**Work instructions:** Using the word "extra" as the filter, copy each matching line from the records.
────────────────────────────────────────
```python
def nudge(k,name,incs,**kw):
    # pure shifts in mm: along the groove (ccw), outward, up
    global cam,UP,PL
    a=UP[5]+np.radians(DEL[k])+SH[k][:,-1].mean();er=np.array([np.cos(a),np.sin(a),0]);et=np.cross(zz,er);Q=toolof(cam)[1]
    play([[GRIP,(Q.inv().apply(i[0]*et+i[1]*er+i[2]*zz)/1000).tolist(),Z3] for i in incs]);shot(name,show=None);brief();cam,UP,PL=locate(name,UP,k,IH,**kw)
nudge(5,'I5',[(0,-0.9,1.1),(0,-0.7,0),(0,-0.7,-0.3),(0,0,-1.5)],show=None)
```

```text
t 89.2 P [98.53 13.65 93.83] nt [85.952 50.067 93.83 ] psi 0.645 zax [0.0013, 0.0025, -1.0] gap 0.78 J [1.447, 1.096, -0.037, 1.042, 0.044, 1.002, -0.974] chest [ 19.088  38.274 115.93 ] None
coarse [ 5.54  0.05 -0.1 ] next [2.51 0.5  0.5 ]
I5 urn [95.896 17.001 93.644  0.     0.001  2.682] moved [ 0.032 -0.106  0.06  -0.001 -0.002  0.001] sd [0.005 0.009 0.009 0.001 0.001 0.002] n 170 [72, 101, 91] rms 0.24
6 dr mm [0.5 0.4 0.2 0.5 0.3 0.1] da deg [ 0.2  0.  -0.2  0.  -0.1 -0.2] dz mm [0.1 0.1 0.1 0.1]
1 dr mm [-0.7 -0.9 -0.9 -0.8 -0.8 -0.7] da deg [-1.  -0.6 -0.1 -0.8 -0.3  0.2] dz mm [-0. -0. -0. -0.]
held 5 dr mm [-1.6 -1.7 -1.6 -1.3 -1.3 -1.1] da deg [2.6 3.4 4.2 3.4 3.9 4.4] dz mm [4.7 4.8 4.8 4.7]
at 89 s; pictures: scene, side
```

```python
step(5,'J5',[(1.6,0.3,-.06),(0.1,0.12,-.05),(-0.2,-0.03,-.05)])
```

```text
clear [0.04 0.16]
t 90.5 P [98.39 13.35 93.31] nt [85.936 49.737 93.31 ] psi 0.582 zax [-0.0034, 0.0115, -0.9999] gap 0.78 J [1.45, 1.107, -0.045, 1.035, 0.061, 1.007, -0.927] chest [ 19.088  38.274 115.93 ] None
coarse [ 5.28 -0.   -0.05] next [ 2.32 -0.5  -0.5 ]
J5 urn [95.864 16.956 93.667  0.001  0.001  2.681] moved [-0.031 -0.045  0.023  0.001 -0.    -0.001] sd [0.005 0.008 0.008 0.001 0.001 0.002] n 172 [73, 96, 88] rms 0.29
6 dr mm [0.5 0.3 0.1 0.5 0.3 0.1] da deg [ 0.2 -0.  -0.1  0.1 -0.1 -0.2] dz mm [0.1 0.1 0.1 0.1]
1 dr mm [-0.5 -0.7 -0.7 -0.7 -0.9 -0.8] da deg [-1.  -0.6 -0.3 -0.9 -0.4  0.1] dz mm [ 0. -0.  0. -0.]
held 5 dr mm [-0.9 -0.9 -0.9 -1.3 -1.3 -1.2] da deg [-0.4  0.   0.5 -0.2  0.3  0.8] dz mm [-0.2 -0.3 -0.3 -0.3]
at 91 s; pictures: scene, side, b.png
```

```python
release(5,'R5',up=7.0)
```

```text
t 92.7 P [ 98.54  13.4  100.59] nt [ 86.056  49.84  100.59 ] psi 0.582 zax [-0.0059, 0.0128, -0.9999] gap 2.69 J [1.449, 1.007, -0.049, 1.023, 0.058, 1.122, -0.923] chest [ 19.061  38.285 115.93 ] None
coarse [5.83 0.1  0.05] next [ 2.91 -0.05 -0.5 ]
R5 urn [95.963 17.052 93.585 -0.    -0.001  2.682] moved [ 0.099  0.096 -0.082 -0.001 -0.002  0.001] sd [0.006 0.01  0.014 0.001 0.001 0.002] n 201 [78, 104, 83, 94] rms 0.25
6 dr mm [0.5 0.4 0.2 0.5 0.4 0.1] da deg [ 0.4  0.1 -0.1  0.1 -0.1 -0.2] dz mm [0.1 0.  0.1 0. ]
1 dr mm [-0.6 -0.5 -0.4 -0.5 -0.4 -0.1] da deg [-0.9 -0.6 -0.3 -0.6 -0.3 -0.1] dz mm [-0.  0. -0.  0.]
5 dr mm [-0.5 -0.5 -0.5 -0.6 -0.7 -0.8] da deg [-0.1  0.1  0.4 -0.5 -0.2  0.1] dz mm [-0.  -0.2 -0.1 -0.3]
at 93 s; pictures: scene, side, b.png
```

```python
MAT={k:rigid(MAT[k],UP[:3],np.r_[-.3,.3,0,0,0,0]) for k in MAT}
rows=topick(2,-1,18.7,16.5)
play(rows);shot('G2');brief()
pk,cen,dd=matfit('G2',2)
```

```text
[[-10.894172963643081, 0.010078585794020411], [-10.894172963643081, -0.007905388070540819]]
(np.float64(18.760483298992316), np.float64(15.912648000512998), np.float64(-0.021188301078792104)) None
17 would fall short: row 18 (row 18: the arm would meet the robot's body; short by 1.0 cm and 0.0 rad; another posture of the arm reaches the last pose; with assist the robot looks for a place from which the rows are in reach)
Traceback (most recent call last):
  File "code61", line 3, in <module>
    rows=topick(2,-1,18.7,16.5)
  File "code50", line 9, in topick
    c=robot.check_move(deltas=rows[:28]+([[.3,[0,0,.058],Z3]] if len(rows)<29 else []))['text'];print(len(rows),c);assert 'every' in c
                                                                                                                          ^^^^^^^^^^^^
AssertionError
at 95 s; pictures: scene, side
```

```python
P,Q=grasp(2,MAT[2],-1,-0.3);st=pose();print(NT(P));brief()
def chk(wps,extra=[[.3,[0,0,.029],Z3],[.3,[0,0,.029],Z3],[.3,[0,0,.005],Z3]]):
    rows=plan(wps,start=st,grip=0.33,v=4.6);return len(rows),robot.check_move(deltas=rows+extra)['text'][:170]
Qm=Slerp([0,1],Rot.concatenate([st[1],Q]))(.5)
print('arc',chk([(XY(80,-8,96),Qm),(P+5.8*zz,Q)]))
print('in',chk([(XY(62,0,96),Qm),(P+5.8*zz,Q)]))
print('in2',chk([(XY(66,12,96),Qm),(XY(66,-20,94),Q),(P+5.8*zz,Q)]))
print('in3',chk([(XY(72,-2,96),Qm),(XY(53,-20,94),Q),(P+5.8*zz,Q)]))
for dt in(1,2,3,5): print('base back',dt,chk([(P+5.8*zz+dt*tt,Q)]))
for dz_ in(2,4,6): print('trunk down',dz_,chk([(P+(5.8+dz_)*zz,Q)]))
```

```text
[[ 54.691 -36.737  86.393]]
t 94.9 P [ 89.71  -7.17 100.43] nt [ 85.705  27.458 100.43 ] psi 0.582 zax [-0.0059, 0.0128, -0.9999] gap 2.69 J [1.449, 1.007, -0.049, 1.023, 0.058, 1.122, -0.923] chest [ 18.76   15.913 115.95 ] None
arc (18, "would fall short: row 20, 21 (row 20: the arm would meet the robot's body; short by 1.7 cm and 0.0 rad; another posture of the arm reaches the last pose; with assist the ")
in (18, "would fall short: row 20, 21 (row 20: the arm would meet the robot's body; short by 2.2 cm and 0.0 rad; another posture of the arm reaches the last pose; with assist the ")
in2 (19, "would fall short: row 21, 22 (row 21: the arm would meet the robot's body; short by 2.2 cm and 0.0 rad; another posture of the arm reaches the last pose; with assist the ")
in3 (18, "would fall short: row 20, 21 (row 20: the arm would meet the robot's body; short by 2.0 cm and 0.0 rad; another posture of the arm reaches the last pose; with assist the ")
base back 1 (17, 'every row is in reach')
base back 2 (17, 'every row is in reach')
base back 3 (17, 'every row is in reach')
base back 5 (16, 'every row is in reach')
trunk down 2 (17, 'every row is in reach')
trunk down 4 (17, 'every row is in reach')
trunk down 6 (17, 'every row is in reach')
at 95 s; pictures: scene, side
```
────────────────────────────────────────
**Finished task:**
def chk(wps,extra=[[.3,[0,0,.029],Z3],[.3,[0,0,.029],Z3],[.3,[0,0,.005],Z3]]):
    rows=plan(wps,start=st,grip=0.33,v=4.6);return len(rows),robot.check_move(deltas=rows+extra)['text'][:170]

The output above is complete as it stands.